Les premières expériences internationales, notamment en Australie, où la restriction d'âge s'inscrit pourtant dans un dispositif réglementaire plus large (Online Safety Act 2021, codes sectoriels obligatoires, obligations relatives aux algorithmes), montrent que les principaux défis résident surtout dans la mise en œuvre : les premiers mois d'application suggèrent des difficultés de conformité de la part des plateformes, ce qui souligne l'importance d'un suivi, d'un contrôle du respect des règles et d'une évaluation rigoureuse ; des dimensions encore insuffisamment prises en compte par de nombreux pays envisageant une restriction d'âge.
Au fond, la question est simple.
Voulons-nous continuer à demander aux enfants de s'adapter à des plateformes qui n'ont pas été conçues pour eux ?
Ou voulons-nous enfin exiger que ces plateformes s'adaptent aux droits et aux besoins des enfants ?
C'est là que se trouve le véritable enjeu.
Protéger les enfants ne consiste pas seulement à limiter leur accès au numérique. Cela consiste surtout à construire un environnement numérique où leur sécurité, leur santé, leur développement et leurs droits ne soient plus une variable d'ajustement, mais une priorité. Les enfants et les adolescents eux-mêmes doivent aussi être entendus dans ce débat : leur expérience du numérique est indispensable pour concevoir des réponses efficaces, proportionnées et respectueuses de leurs droits, y compris leur droit à la vie privée.
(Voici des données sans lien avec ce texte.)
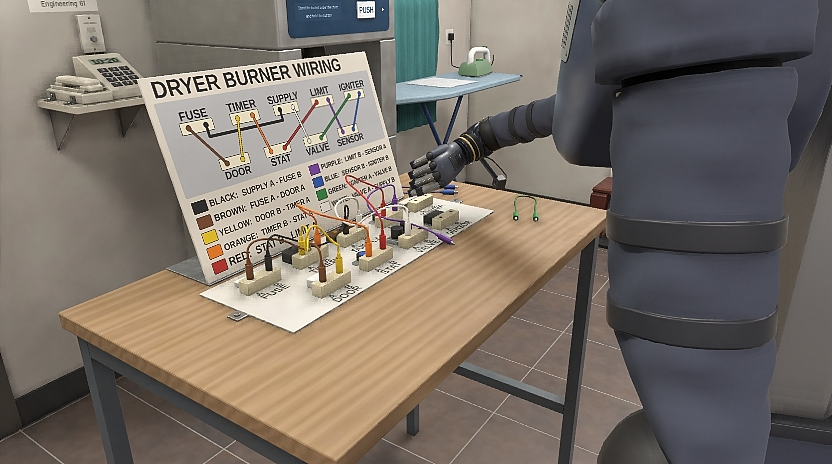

Cette approche est pleinement conforme à la Convention relative aux Droits de l'Enfant et au Commentaire général n° 25 du Comité des Droits de l'Enfant des Nations Unies, qui rappelle que les enfants doivent pouvoir exercer leurs droits dans l'environnement numérique tout en bénéficiant d'une protection adaptée à leur âge et à leur développement. Elle s'inscrit également dans les orientations récentes de l'Union Africaine en faveur d'un environnement numérique plus sûr et plus responsabilisant pour les enfants.